Rory O'Shea Was Here

Director: Damien O'Donnell
Screenwriters: Jeffrey Caine

Institute History

  • 2005 Sundance Film Festival


When iconoclastic, boisterous Rory O'Shea explodes onto the scene at Dublin's Carrigmore Residential Home for people with "special needs," the fact that he's paralyzed from the neck down due to muscular dystrophy doesn't stop him from blasting rock music or pissing off the prim staff any chance he can. It's not long before he's corrupting taciturn Michael O'Connelly, a lad whose cerebral palsy confines him to a wheelchair and impairs his speech. It turns out Rory is the only person around who can interpret Michael's garbled language, and he soon discovers that, contrary to popular opinion, Michael is extremely eloquent. Like a classic odd couple, the two couldn't be more dissimilar, but their opposite skills—Rory's unbridled drive and Michael's strategic thinking—allow them to mastermind an exit from Carrigmore into independent living. Then the real adventures, frustrations, and sometimes painful life lessons begin.

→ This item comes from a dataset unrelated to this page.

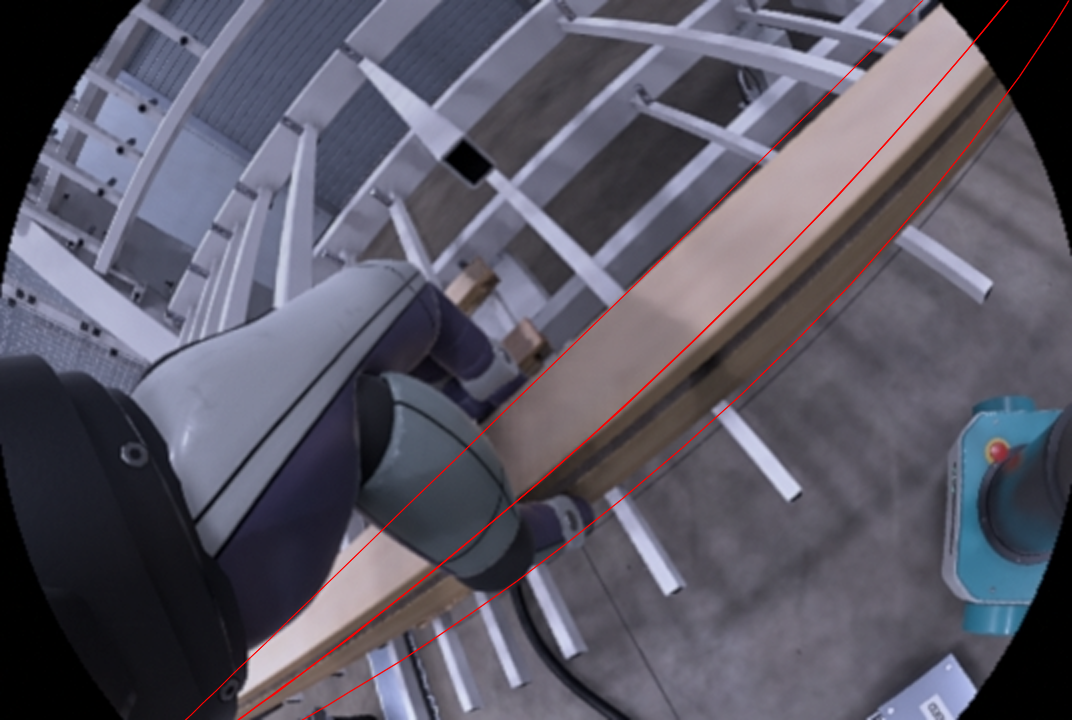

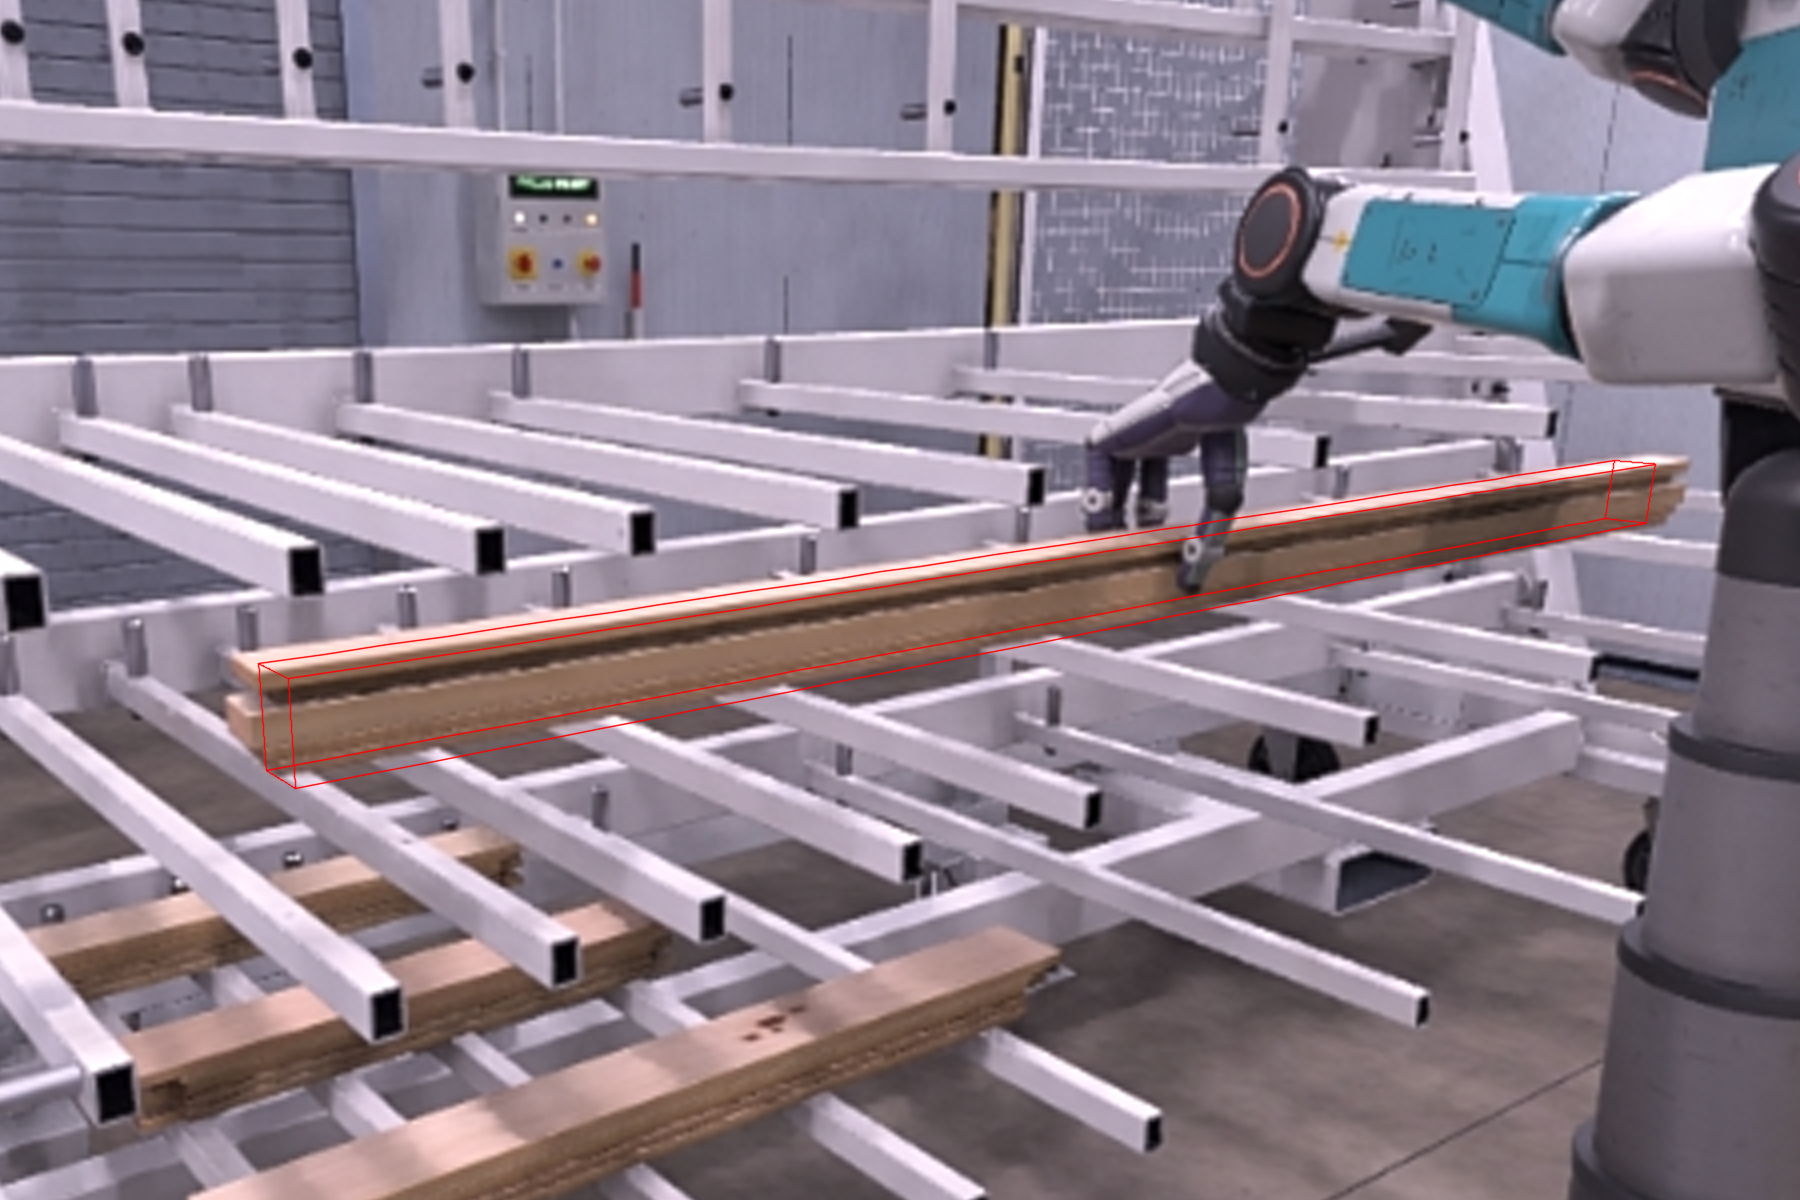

Like a breath of fresh air, Damien O'Donnell's Rory O'Shea Was Here is a humorous, emotional coming-of-age drama that never romanticizes disability or settles for glib resolutions. More than anything, it is a story of a contoured, interdependent alliance and a mutual struggle for self-determination. The characters are so finely developed that disability is simply one aspect of who they are. With charismatic, remarkably authentic performances by the two leads, this charming celebration of human integrity and the power of friendship is deeply moving and uplifting.